繊細な美術品をどうやってイギリスまで運ぶか。それだけでも頭が痛いし、マスコミは海外に美術品を持ち出せば返ってこないと騒ぎ立てる。最終的に、イギリスの軍艦に美術品を積んで、荘厳がロンドンまで美術品に同行しました。彼は美術品が絶賛されるのを見ながら、同時に自分たち中国の学芸員の知識が、ロンドンで尊重されない理不尽を体験します。
イギリス人が古代インドの美術を探求し、全力を傾けて研鑽を積んでいるのを見ているが、しかしインドは今どうなっているかといえば、依然として大英帝国の支配下にあるではないか。さらにおそらく専門の学者はその美術を鑑賞した後も感慨にふけるばかりであり、彼らが現在のインド人を親密なまなざしで見ているということは聞いたことがない。
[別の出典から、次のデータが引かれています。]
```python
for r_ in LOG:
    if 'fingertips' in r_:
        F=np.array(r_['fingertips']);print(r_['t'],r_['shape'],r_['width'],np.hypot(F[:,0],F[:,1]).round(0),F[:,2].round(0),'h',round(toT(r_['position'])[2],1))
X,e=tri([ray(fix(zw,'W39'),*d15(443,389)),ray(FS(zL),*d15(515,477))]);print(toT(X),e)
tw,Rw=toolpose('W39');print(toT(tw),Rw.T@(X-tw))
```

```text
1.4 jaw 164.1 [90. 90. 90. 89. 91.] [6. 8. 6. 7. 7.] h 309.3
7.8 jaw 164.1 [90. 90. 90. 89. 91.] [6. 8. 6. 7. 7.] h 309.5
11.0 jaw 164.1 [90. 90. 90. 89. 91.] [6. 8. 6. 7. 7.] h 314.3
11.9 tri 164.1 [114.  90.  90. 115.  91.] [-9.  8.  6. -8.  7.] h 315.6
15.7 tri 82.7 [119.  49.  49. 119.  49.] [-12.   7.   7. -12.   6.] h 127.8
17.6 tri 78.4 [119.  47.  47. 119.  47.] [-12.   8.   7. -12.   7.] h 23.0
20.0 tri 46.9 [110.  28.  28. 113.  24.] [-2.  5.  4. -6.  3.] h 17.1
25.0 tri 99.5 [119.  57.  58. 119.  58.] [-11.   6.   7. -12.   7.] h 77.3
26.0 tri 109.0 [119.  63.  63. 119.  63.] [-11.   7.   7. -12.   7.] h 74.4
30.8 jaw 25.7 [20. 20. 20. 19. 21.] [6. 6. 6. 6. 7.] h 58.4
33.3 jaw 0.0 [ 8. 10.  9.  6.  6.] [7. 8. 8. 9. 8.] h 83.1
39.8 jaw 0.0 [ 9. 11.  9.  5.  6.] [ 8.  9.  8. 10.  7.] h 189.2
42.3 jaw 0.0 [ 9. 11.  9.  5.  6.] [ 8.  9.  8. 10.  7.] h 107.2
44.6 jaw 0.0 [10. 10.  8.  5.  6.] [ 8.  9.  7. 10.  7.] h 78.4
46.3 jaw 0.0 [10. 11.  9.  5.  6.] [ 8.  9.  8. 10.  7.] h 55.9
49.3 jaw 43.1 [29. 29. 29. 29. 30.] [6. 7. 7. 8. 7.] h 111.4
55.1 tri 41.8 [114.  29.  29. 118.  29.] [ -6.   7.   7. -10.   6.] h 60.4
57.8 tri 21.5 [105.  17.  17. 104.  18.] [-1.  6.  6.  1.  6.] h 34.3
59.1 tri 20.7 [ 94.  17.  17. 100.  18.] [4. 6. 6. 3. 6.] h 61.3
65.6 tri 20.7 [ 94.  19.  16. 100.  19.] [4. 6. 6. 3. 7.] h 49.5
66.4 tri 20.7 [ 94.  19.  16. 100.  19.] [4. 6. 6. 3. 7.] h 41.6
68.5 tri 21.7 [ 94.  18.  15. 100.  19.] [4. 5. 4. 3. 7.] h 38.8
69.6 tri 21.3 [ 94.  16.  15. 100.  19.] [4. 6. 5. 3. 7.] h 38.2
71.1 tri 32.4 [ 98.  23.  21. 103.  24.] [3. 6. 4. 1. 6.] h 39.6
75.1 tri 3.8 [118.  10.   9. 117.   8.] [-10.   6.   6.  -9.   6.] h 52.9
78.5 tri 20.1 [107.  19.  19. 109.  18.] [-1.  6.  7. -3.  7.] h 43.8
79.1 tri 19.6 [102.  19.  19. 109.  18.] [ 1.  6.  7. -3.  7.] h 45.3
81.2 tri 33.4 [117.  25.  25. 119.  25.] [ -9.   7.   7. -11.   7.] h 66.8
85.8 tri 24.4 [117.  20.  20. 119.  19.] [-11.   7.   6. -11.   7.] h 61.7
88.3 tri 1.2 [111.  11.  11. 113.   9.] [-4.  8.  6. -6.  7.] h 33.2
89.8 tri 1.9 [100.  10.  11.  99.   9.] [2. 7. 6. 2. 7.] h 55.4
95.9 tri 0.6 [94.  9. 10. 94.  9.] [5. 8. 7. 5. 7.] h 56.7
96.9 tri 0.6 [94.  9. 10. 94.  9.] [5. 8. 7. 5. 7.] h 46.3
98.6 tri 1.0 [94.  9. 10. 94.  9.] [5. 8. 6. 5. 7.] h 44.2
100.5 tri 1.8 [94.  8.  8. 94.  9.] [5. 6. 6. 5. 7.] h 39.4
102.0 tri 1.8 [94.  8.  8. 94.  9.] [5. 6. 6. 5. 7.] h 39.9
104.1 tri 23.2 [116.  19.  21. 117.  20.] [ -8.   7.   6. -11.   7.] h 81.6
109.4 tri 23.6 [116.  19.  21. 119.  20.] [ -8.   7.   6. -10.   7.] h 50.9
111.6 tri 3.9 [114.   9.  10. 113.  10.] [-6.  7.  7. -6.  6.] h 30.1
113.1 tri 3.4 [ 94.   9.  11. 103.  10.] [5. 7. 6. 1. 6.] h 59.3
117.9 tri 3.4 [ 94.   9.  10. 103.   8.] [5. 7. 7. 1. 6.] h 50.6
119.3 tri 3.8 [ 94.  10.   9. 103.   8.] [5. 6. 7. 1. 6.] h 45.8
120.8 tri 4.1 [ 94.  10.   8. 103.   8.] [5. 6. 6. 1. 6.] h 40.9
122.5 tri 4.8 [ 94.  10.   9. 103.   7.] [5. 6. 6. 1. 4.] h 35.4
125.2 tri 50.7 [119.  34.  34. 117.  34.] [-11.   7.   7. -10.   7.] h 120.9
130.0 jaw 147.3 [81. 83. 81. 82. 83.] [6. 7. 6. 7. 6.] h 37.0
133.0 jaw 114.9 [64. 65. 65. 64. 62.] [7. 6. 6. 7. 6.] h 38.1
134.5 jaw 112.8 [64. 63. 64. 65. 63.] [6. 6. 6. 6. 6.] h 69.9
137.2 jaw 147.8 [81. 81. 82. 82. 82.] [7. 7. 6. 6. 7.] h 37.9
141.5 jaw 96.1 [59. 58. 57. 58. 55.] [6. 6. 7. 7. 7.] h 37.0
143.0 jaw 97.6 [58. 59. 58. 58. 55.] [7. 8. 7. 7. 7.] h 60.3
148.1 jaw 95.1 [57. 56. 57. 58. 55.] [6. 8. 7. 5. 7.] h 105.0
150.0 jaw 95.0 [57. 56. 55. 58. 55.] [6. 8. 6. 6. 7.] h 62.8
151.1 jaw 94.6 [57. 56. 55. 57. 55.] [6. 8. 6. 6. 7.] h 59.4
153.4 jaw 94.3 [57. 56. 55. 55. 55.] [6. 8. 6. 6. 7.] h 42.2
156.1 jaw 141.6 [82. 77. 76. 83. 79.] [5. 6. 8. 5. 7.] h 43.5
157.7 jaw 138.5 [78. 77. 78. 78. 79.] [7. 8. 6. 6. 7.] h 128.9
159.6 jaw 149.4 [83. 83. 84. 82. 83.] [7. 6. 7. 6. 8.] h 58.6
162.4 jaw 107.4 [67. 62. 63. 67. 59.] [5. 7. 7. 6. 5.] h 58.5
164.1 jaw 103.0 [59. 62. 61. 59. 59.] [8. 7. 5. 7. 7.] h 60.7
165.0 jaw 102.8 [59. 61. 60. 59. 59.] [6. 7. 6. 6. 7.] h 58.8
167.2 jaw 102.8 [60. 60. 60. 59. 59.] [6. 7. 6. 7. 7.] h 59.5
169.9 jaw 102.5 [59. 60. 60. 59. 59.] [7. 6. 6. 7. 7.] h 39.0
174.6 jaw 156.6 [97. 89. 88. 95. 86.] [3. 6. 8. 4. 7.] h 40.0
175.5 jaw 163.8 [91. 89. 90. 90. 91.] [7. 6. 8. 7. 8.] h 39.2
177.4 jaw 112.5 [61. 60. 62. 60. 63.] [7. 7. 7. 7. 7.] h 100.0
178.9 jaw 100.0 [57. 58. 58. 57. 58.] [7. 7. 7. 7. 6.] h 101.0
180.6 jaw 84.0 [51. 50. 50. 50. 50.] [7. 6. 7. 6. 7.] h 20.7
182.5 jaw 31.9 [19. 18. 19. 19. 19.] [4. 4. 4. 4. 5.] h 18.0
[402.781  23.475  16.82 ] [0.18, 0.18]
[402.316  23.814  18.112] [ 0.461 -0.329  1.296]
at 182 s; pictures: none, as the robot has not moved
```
日中戦争が始まると、幸運な美術品は中国の奥地を目指して移動を開始しますが、その旅程はとにかく壮絶の一言。そして、戦争が終わったあとの、台湾に向けた移動はそれまでとは全く違ったの意味で理不尽極まりないし、中国に残った学芸員たちのその後も辛い。でも、おもしろい。興味あるかたは、ぜひこの本を手にとって読んでみてください。